Now, hanging under the eaves of the palace, close to the queen's room, was a little bat, and though he seemed to be asleep, he heard and understood everything the queen had said. He said to himself, "This is very bad indeed. I wonder what I can do to help all the birds."
The next day the king sent letters by runners into every corner of the kingdom, telling all the birds that by the third day at noon--and it mustn't be forgotten, so put this word down in the center of their hearts--that all of them were to assemble at the palace.
The bat heard the order, but because he was very wise and understood everything he sat very still thinking and thinking about what the queen had said and didn't go to the king's audience on the third day, but waited until the fourth.
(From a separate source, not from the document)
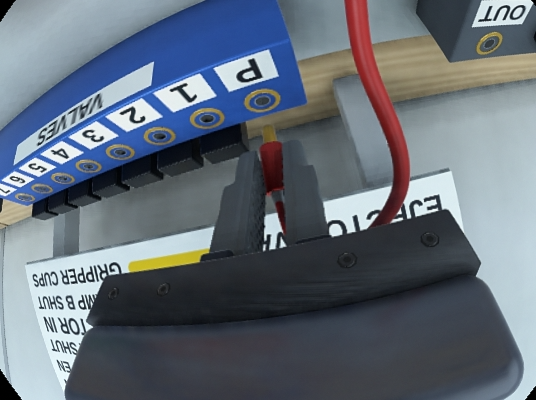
When he entered, the king said angrily:
"What do you mean by coming on the fourth day when I ordered every one to be here on the third day!" Oh, he was very angry indeed.
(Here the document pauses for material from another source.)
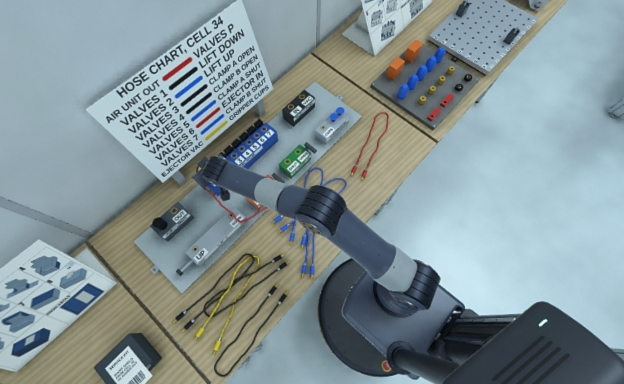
The bat replied, "All these birds have no business and can come whenever the king calls, but I have many affairs to look after. My father worked and I too must work. My duty is to keep the death rate from ever exceeding what it should be, in order to govern the sex question, by keeping the men and women of equal numbers."
The king, much surprised, said, "I never heard of all this business before. How does it come that you can do this?"
The bat answered, "I have to keep the day and night equal as well."
The king, more surprised, asked, "How do you do that? You must be a very busy and powerful subject to attend to all these matters. Please explain how you do it."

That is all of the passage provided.